Тут поодаль раздался треск, и все повернули головы. Это парень в унтах, вывернув горбыль с соседней платформы, заштабелеванной тесом, с мерзлым хрустом обломал его. У другого на плече висел футляр, форма которого сразу подсказывала его содержимое.

Парни на рассвете сошли с поезда дальнего следования, которые теперь здесь останавливались, и ждали обеда, чтобы с попуткой добраться на большую стройку. Они уже побывали в зале ожидания у своих рюкзаков и сейчас возвращались к вагону.
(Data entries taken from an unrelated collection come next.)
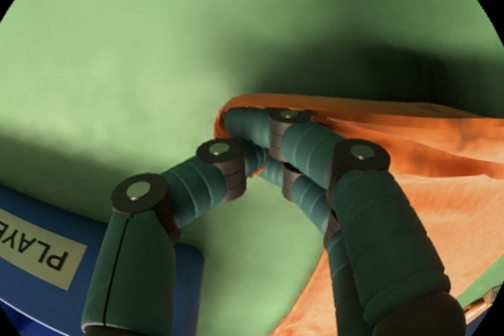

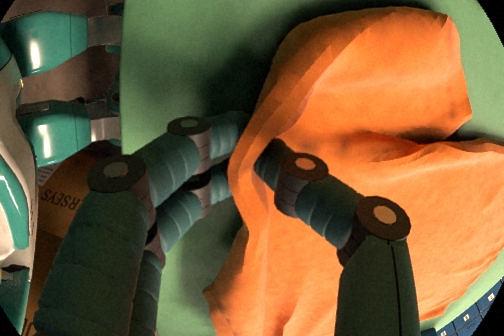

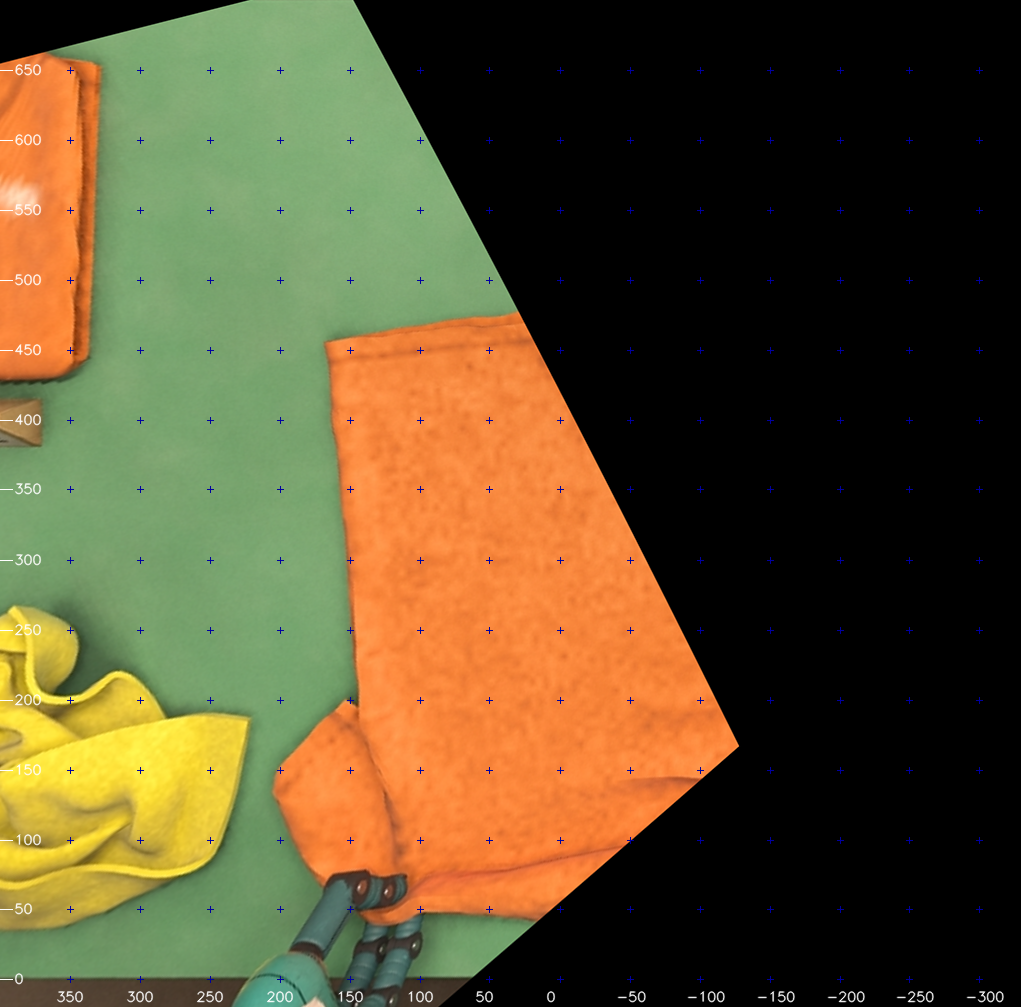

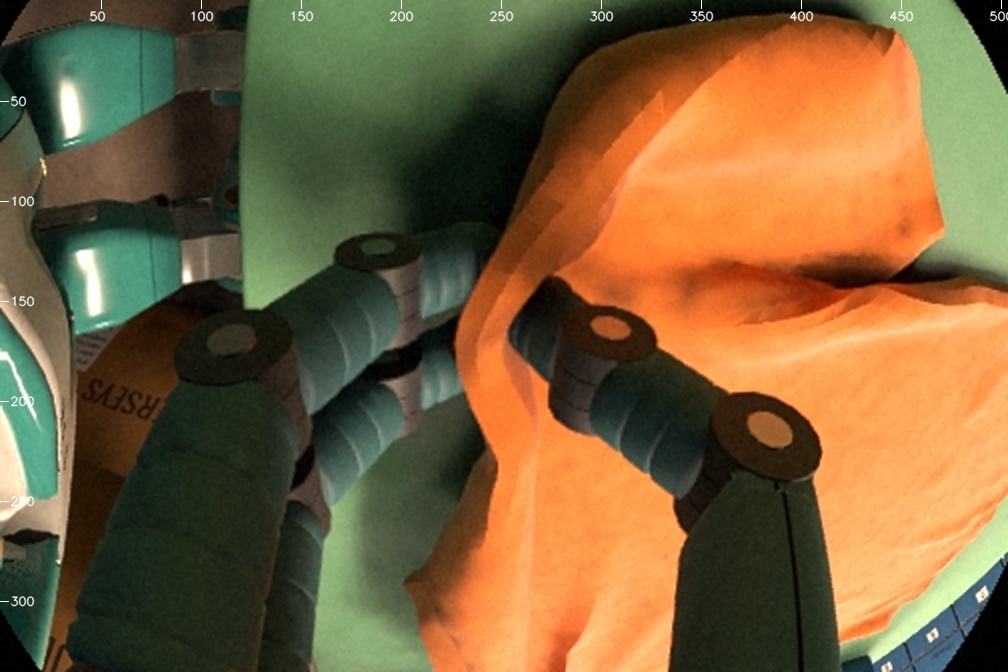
— Ничейная это псина, — как о чем-то уже решенном сказал тот, что с футляром, и внимательно стал разглядывать собаку. — Хорошая шерсть, — продолжал он. — И окрас приличный…

— Я же говорю — добрые унты получатся, — подтвердил тот, что в унтах, перекладывая с руки на руку горбыль половчее. — Пожалуй, я справа зайду — удобнее будет… А ты целься в ухо… Только не промажь! — И он с горбылем наперевес стал сбоку подступать к площадке.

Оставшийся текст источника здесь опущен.